I was born and raised in Calgary, Canada. I have been playing music for as long as I can remember and grew up in a very musical household with my dad always playing and writing songs on the piano and guitar. I wrote my first song on the piano at eight years old and I can still remember how to play it to this day. My musical roots are in songwriting, and growing up, it was always my dream to be able to make my love of music into my career – but for some reason, going into university I chose to pursue an undergraduate degree in Mechanical Engineering while maintaining music as my hobby…I think I felt that trying to make it as a songwriter/performer was an unrealistic goal, and when I was really strong in math and physics it made more sense to follow that path. It wasn’t until my last year of engineering that I realized how unhappy and unfulfilled I was in that industry, and I promised myself that once I graduated, I would ditch engineering and follow my dreams in music – which is exactly what I did. I ended up working for a commercial audio post-production house in Calgary where I was exposed to music for film and I absolutely fell in love with it.

I worked there for a few years and then applied to the USC Screen Scoring program; I figured there was no way I would get in as it is a very competitive program and I a didn’t have a formal undergraduate degree in music – so I was completely shocked and elated when I was accepted. My year at USC shaped my music so much and provided me with growth I didn’t even think was possible. It was there that I had my first experience composing for an orchestra and the feeling of hearing a group of such talented musicians play your music for the first time is truly inexplicable. Since graduating, I have done a number of short films and I have my first feature documentary lined up to start in the next few months, which I’m really excited about. I’m also working on a feature track for a short film, which allows me to incorporate my love for songwriting and production into my work.

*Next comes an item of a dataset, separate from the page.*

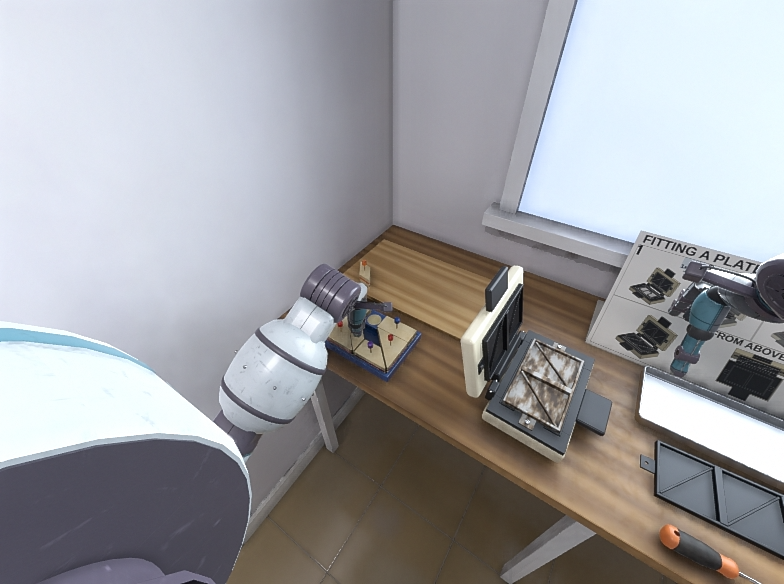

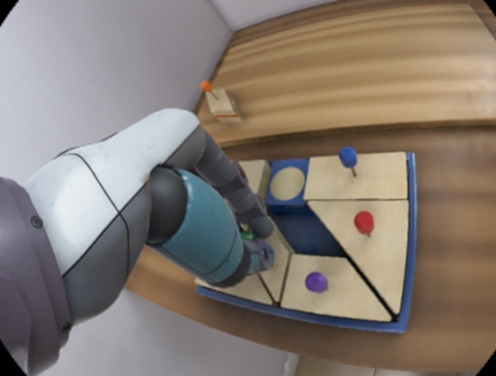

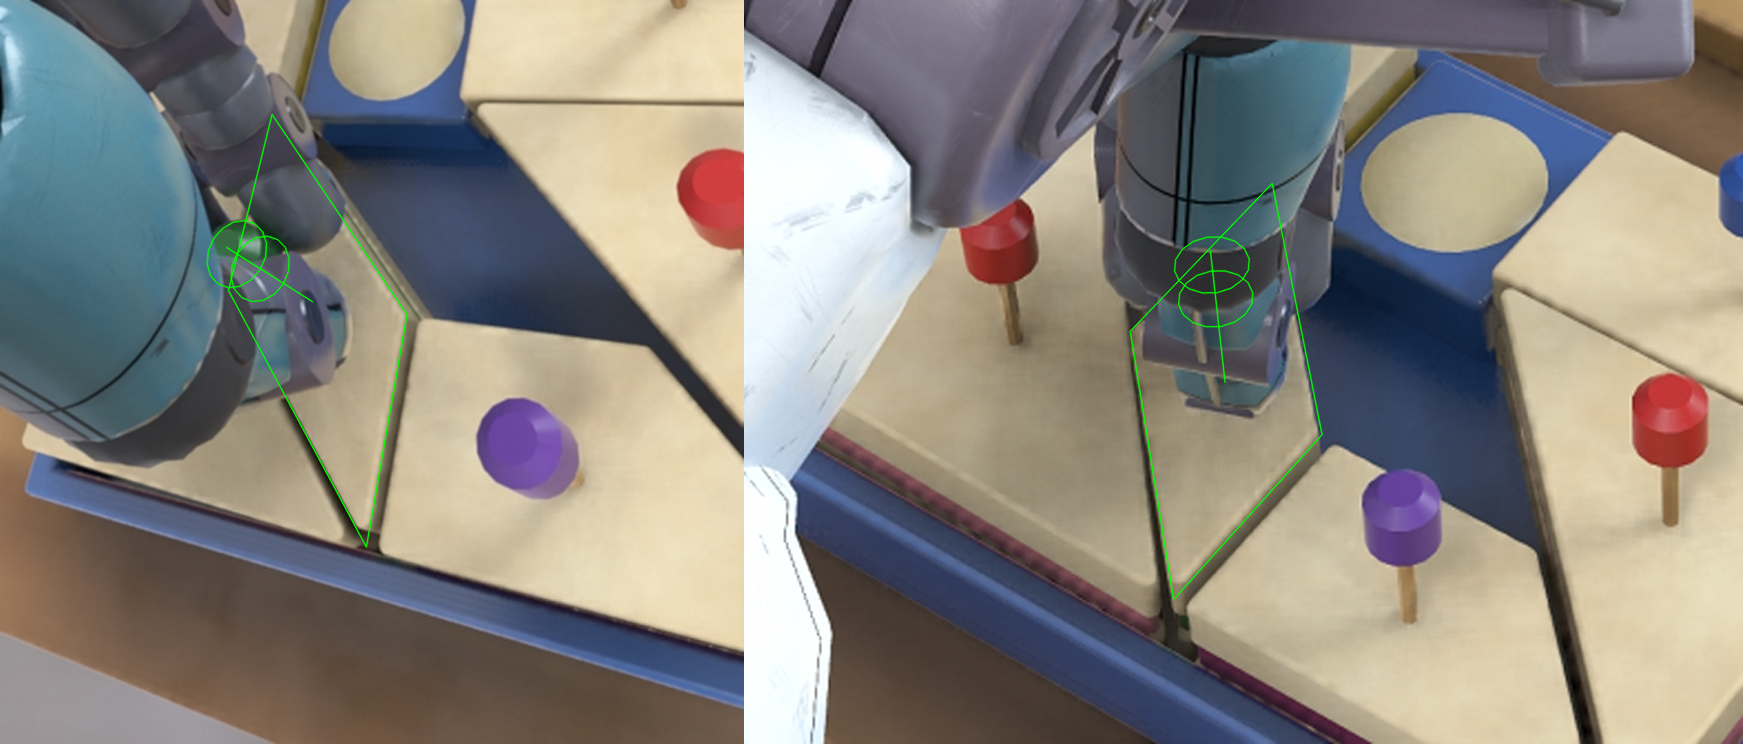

Great, so let’s dig a little deeper into the story – has it been an easy path overall and if not, what were the challenges you’ve had to overcome?
I have definitely taken an unconventional path to get to where I am today, however, I do think that my background in engineering has allowed me to grow as a musician in unexpected ways – there is such a link between math and music and I think it has really helped me in both my fluency with production software and understanding music theory.

Beyond that, there is the obvious obstacle of COVID – the last three months of my degree at USC were online and I was completing them remotely from Canada. We had a lot of live recording sessions scheduled for those last three months, all of which either got canceled or reformatted into an online setting. But trying to take away the positive from this crazy situation, we were able to have guided experience in recording remote and online orchestras, which is likely something that will become more of the norm going forward, so I am grateful for the opportunity to have done that in a learning environment and to be better prepared to do it on my own as a professional.

What else should our readers know?
In addition to being a composer for film, television, and video games, I try to incorporate songwriting as much as possible into my work today.

Is there a characteristic or quality that you feel is essential to success?
I am still early in my career so I think my ability to be a musical chameleon has allowed me to take on projects I never would have imagined I’d be doing. I am also a ‘yes’ person, which I think is a really important quality when working with a director who may want to experiment with the score and not be 100% sure of the direction – sometimes it means you take the long way to get to the end product, but it’s always worth it to find that sound that elevates the film.